Так это видится ему. И так оно и есть на самом деле. А как все видится окружающим? Он не Нину Павловну, конечно, имеет в виду. Она-то все прекрасно понимает. Задумавшись однажды, он взял попавшую ему под руки при разборах архива собственную фотографию времен начала войны — лихой интендант в военной фуражке — и написал на ней: «Такой шпаной я был буквально накануне нашего с Вами знакомства. А каким потом приличным человеком стал — только подумать!». Подумал и добавил, словно бы оправдываясь: «А все — Вы! 1 ноября 1966 года».
Фотография была сделана Павлом Трошкиным. Не о ней ли когда-то с нежной иронией писала ему мать из эвакуации? Двадцать пять лет назад. И двадцать один год уже как Павла, его фронтового друга, нет на свете. Зато ходит по земле его сын, как две капли воды похожий на отца. И занимается почти тем же, что и отец. Снимает. Только в кино.

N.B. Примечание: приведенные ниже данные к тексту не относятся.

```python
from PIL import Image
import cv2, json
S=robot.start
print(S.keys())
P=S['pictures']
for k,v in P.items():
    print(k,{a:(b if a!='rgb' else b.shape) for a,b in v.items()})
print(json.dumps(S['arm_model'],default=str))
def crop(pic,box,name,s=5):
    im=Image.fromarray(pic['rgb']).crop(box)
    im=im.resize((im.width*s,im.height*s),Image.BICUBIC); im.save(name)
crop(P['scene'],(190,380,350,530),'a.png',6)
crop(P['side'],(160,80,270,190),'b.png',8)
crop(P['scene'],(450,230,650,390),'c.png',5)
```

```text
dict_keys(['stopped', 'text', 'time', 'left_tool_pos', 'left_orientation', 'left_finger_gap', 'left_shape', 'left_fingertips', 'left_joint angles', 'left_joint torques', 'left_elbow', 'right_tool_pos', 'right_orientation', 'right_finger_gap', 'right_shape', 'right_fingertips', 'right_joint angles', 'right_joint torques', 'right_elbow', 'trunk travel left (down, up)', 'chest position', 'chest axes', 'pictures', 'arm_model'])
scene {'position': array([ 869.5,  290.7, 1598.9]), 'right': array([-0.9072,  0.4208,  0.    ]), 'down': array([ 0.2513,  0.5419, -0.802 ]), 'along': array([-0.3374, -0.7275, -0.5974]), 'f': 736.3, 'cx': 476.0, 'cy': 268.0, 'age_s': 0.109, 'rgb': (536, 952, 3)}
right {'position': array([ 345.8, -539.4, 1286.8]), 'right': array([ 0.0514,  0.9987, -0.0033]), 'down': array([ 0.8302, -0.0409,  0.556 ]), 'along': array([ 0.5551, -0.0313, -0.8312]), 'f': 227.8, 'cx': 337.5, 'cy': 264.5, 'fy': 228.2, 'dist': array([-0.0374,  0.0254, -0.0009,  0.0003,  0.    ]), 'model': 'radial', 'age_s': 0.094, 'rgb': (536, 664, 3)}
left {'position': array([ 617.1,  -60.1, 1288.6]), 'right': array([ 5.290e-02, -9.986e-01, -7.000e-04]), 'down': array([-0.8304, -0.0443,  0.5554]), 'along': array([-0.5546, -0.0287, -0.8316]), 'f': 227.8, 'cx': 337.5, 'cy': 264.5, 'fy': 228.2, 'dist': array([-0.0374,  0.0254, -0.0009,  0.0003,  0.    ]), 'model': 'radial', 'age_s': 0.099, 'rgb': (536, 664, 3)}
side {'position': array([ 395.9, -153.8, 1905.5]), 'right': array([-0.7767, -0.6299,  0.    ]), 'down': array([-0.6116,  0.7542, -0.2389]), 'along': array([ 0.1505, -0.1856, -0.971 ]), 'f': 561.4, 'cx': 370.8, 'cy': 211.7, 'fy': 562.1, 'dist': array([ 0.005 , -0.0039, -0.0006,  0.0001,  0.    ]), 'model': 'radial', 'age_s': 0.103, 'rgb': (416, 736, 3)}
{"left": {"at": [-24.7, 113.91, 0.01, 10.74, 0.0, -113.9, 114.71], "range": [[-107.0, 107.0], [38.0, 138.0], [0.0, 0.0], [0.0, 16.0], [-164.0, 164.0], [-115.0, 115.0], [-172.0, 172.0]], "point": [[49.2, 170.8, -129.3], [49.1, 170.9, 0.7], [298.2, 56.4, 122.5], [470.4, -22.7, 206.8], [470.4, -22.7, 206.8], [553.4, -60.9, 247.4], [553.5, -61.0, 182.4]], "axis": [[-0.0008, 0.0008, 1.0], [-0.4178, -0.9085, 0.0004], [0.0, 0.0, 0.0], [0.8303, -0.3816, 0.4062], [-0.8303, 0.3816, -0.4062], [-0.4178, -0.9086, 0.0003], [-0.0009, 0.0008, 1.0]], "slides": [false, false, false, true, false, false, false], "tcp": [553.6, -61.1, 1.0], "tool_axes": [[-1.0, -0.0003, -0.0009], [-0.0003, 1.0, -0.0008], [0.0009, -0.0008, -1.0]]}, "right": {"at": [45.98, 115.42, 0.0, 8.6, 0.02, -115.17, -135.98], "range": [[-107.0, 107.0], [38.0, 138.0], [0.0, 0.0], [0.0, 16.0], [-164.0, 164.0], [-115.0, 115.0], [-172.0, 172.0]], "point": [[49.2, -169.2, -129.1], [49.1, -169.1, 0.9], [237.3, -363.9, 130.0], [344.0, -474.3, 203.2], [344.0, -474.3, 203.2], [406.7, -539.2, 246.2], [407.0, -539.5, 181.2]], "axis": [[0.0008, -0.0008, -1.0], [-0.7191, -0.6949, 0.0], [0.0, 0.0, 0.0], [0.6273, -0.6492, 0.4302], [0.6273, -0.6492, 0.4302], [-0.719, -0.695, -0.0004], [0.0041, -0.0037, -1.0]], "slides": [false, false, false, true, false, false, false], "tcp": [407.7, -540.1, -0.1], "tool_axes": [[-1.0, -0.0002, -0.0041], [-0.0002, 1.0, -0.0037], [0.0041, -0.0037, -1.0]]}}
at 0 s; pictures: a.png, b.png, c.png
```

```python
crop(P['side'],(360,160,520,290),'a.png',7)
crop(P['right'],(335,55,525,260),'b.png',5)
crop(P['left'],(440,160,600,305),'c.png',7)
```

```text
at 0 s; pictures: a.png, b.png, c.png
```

Но, положа руку на сердце, больше всего его занимал сейчас тот парень, фотографию которого он подарил только что Нине Павловне. Кто он, какой он был? Хорошо бы с ним познакомиться. Дикая мысль — познакомиться с самим собой? Не такая уж дикая — на поверку. Вспоминая себя в прошлом, он порою действительно не узнавал себя.
Рядом с той, двадцатипятилетней давности фотографией положил нынешнюю, сделанную недавно Халдеем, вспомнились стихи Ходасевича. «Перед зеркалом»:
Я. Я. Я. Что за дикое слово!
Неужели вон тот — это я?
Разве мама любила такого,
Желто-серого, полуседого,
И всезнающего, как змея?
Он снова взглянул на свои портреты. Нет, мама, наверное, все же любила больше того, в фуражке, а не этого — желто-серого, полуседого. А вообще — внешнее сходство есть. Насчет внутреннего — утверждать затруднительнее. Никогда он не мог сказать о себе — всезнающий. Наоборот, мучило незнание... Вернее, осознание его, всегда приходившее позже... Когда что-то делал, что-то писал, воевал с трибуны — всегда был уверен в правоте. И говорил только о том, что, казалось, изучил до основания. Время проходило, и наступала пора дивиться собственной наивности, неосведомленности, доверчивости. Опять-таки почти по Ходасевичу:
От ничтожной причины — к причине,
А глядишь — заплутался в пустыне,
И своих же следов не найти.
Стремление разобраться в себе становилось навязчивой идеей. Может быть, это еще и дневники виноваты, разбирать которые, невзирая на затор с первой порцией, он продолжал. Они возвращали его к самому себе, тогдашнему, пожалуй, даже с большей достоверностью, чем вот это, принадлежащее уже Нине Павловне фото.